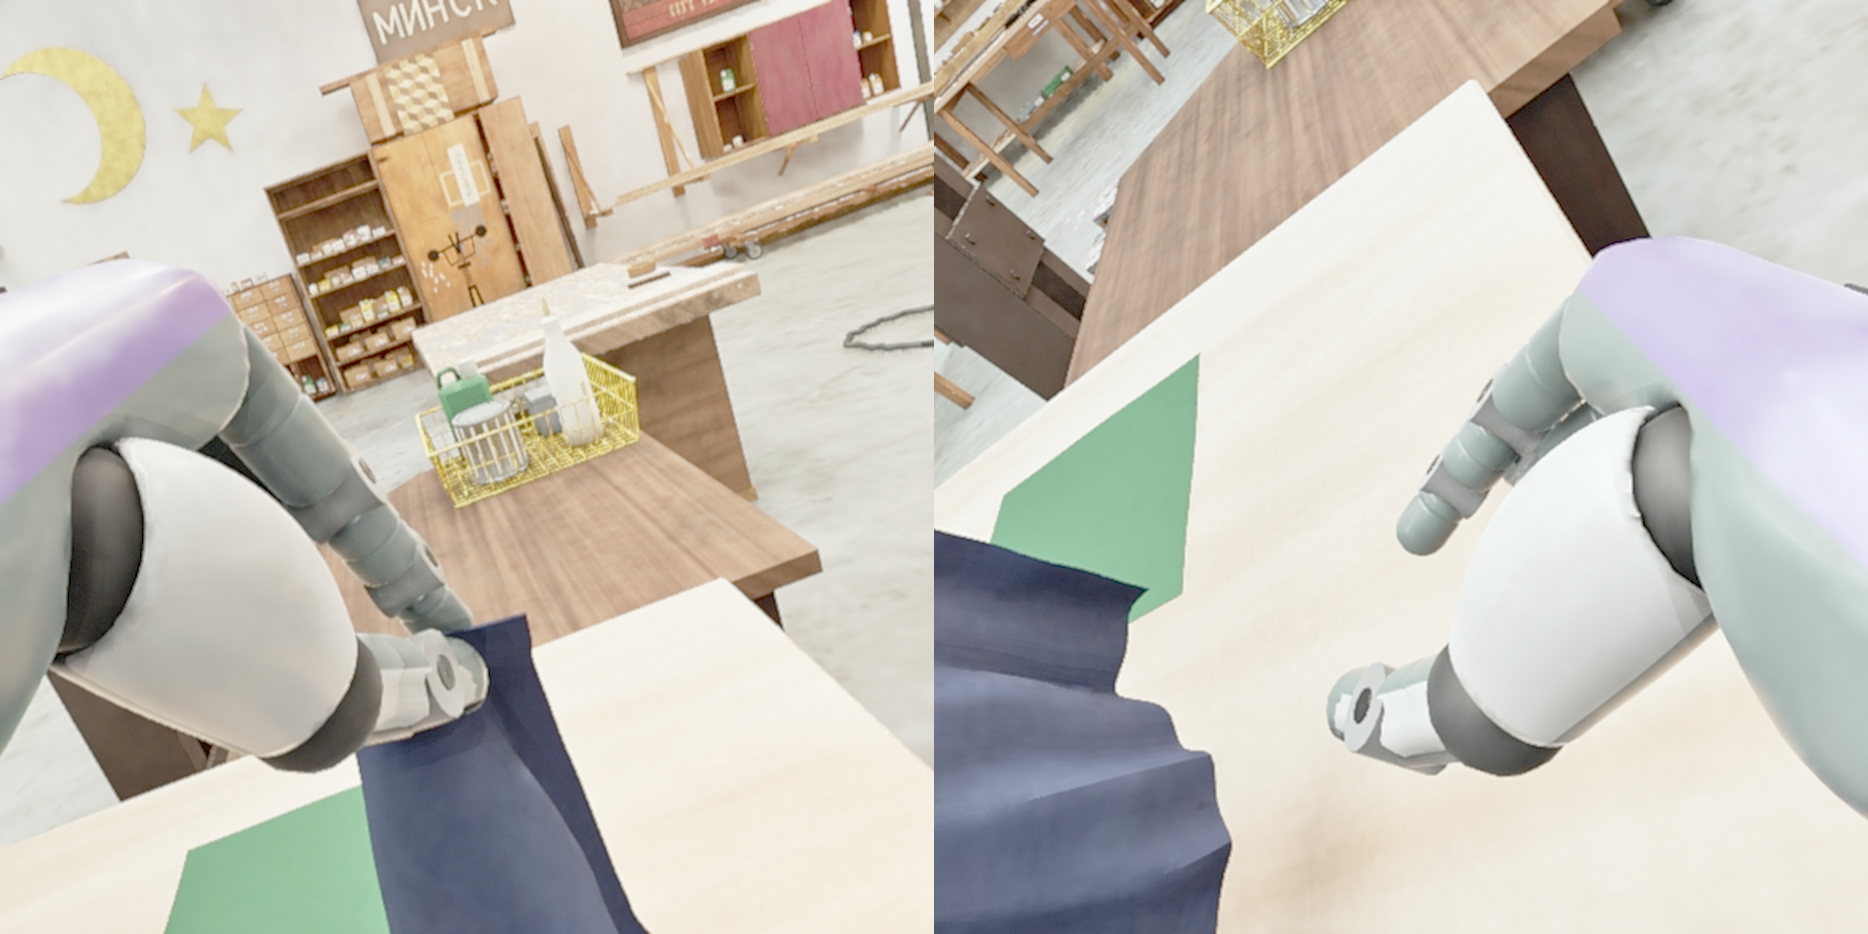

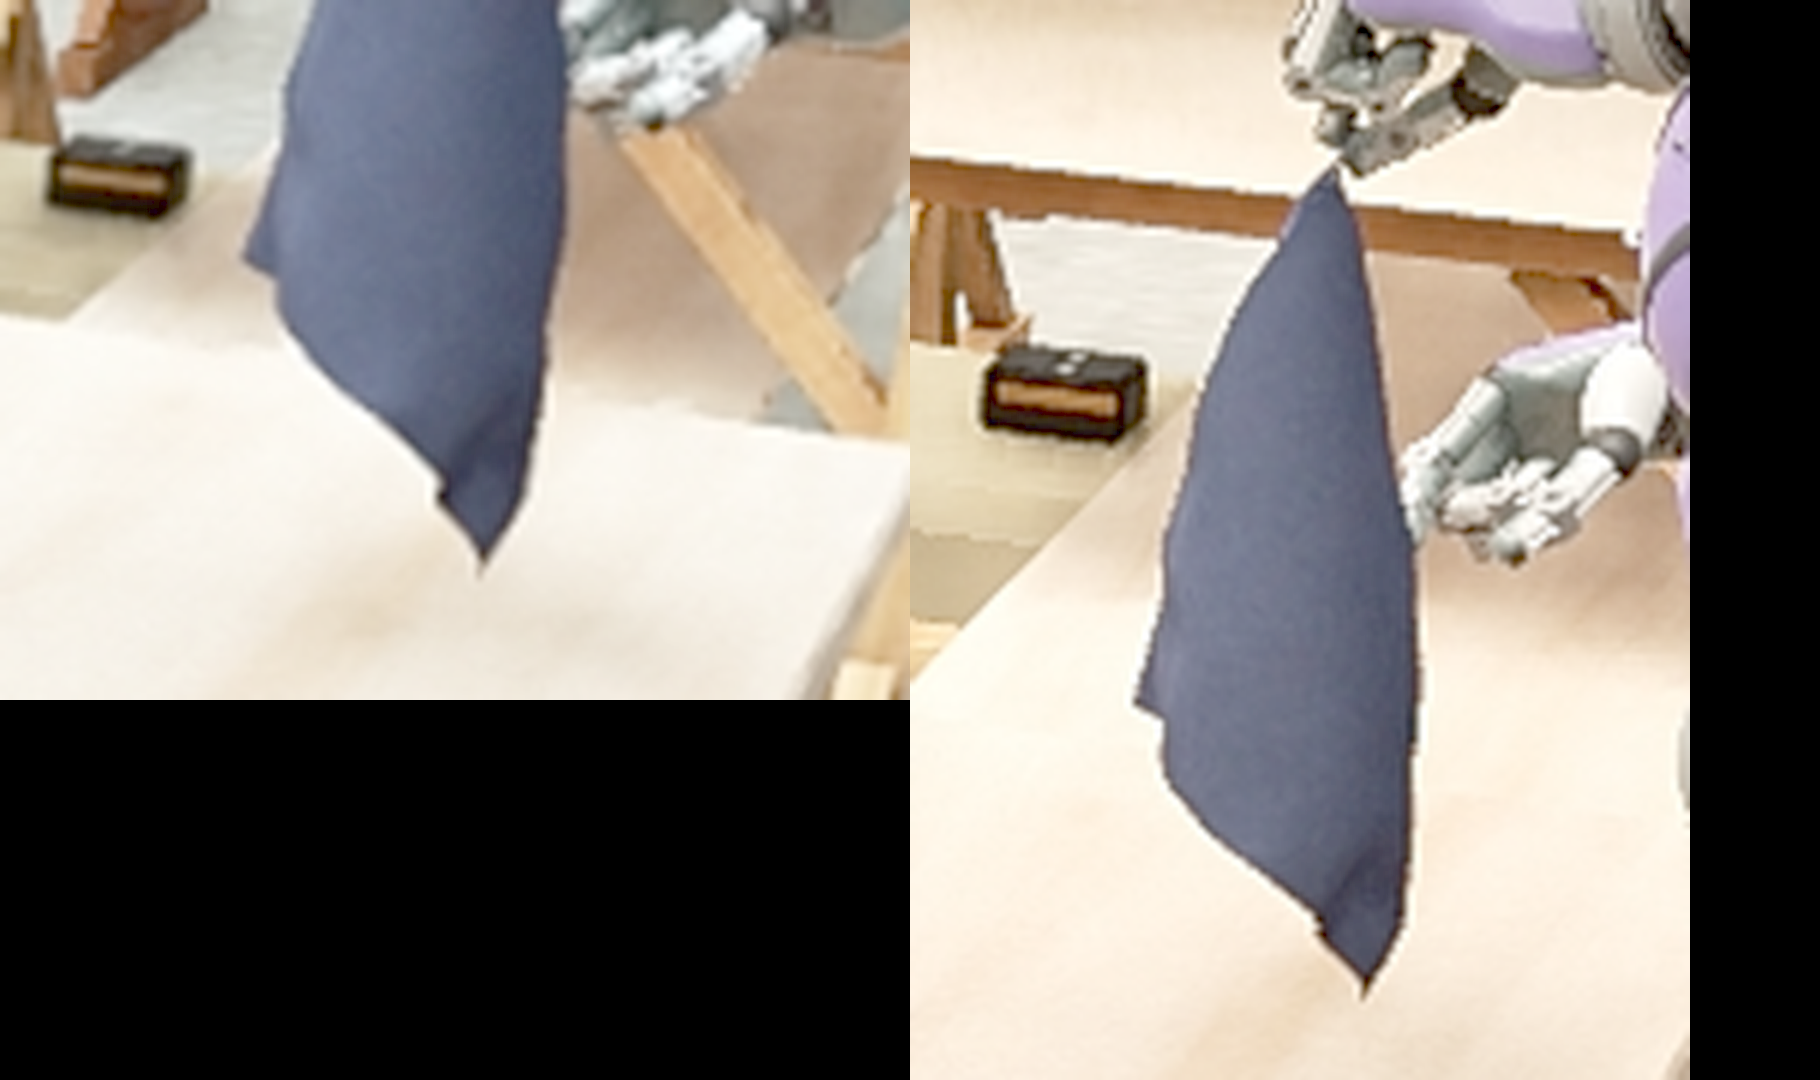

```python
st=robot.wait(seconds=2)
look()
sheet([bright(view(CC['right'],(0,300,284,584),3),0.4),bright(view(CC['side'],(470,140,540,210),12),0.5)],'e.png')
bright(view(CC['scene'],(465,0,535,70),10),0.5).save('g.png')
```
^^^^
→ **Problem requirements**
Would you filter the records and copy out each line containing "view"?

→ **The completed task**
sheet([bright(view(CC['right'],(0,300,284,584),3),0.4),bright(view(CC['side'],(470,140,540,210),12),0.5)],'e.png')
bright(view(CC['scene'],(465,0,535,70),10),0.5).save('g.png')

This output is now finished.